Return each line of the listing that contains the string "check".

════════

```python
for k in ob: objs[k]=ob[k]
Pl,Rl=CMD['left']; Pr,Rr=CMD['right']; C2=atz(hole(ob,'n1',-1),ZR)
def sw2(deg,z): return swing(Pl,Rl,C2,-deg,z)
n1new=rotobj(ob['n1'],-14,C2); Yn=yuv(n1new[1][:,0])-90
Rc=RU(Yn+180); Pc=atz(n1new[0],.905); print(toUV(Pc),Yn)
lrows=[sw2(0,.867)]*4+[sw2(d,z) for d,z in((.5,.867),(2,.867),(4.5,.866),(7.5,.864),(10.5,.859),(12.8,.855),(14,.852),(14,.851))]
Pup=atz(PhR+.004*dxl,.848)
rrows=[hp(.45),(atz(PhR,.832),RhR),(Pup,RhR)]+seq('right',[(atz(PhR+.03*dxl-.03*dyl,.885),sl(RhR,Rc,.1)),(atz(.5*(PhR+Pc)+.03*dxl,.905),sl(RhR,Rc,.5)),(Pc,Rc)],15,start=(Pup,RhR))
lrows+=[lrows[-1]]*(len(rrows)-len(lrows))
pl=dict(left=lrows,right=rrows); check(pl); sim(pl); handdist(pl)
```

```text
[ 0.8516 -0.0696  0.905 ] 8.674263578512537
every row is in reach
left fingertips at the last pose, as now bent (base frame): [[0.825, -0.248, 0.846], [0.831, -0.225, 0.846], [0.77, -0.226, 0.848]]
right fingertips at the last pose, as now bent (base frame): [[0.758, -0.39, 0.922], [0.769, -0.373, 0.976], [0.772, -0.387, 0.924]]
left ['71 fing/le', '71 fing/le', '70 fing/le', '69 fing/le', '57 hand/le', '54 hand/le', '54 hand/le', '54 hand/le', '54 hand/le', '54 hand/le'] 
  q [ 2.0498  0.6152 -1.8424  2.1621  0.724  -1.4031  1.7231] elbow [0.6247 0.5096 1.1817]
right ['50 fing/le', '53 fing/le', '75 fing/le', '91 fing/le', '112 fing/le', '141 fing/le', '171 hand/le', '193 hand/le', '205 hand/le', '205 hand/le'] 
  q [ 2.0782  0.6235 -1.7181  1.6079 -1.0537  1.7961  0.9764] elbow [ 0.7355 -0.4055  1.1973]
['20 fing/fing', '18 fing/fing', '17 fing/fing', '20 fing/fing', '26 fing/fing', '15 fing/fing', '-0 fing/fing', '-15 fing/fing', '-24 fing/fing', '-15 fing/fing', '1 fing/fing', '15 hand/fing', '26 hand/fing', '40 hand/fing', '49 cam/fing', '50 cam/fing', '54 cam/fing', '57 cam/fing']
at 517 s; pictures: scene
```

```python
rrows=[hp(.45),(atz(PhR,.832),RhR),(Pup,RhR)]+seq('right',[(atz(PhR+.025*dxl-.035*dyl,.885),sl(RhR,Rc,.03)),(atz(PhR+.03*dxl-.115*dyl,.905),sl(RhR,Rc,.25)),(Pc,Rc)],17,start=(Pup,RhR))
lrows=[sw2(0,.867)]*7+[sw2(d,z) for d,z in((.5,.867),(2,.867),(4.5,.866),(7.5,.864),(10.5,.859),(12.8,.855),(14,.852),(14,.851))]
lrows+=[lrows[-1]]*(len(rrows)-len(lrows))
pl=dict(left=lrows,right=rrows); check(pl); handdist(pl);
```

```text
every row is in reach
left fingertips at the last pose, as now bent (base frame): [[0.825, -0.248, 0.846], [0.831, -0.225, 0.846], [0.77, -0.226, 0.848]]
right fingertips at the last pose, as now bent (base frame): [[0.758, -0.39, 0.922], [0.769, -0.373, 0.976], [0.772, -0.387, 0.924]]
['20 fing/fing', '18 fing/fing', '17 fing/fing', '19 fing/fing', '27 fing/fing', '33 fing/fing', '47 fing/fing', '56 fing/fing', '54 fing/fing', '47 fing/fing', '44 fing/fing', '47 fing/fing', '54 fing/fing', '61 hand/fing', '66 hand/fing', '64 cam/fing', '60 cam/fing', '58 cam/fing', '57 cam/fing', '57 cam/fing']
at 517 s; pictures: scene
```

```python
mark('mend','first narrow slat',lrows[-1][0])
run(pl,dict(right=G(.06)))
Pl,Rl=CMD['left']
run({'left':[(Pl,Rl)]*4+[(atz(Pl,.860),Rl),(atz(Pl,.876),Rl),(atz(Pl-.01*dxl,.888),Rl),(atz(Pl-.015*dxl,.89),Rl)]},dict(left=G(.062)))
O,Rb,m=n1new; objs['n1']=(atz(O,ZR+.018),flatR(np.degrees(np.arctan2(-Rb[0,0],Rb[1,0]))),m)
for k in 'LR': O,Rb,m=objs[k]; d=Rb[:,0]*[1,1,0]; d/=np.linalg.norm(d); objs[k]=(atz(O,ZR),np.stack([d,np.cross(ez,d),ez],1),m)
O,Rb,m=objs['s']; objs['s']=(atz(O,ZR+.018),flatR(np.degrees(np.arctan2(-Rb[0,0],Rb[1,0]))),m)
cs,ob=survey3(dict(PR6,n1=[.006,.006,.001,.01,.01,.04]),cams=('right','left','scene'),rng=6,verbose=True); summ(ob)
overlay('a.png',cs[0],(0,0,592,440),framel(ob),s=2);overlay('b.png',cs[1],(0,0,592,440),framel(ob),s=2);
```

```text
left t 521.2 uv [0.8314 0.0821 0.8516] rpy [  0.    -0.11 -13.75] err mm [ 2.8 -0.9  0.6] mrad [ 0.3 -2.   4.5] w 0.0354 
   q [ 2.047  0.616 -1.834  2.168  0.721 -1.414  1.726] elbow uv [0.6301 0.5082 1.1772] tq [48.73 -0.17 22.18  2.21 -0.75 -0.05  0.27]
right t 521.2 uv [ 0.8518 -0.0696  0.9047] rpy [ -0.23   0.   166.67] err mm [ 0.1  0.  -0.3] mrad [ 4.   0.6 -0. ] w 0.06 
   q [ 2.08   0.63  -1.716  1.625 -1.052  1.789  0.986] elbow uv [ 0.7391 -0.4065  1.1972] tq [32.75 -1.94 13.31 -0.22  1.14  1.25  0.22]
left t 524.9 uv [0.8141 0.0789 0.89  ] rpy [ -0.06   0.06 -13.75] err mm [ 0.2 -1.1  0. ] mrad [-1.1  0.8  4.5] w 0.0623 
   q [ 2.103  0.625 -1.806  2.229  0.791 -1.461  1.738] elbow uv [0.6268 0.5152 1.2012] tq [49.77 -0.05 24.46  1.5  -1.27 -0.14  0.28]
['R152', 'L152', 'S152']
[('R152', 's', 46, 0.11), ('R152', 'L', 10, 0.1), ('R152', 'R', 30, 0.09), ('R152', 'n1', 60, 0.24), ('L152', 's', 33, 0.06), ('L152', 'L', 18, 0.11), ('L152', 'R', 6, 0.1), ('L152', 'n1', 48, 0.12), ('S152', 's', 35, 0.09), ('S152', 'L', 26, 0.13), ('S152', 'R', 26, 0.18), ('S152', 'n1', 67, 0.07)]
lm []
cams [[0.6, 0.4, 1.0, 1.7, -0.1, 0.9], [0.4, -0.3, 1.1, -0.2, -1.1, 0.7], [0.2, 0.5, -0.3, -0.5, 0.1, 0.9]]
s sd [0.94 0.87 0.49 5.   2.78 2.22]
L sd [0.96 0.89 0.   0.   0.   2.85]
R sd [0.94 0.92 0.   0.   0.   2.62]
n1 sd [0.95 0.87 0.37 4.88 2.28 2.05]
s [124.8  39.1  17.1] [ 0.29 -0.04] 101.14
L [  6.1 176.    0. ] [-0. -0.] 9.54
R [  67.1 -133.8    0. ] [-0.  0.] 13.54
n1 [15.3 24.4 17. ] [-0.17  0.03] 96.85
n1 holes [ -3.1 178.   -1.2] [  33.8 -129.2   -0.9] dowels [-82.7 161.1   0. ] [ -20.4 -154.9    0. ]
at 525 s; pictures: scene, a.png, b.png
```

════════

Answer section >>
pl=dict(left=lrows,right=rrows); check(pl); sim(pl); handdist(pl)
pl=dict(left=lrows,right=rrows); check(pl); handdist(pl);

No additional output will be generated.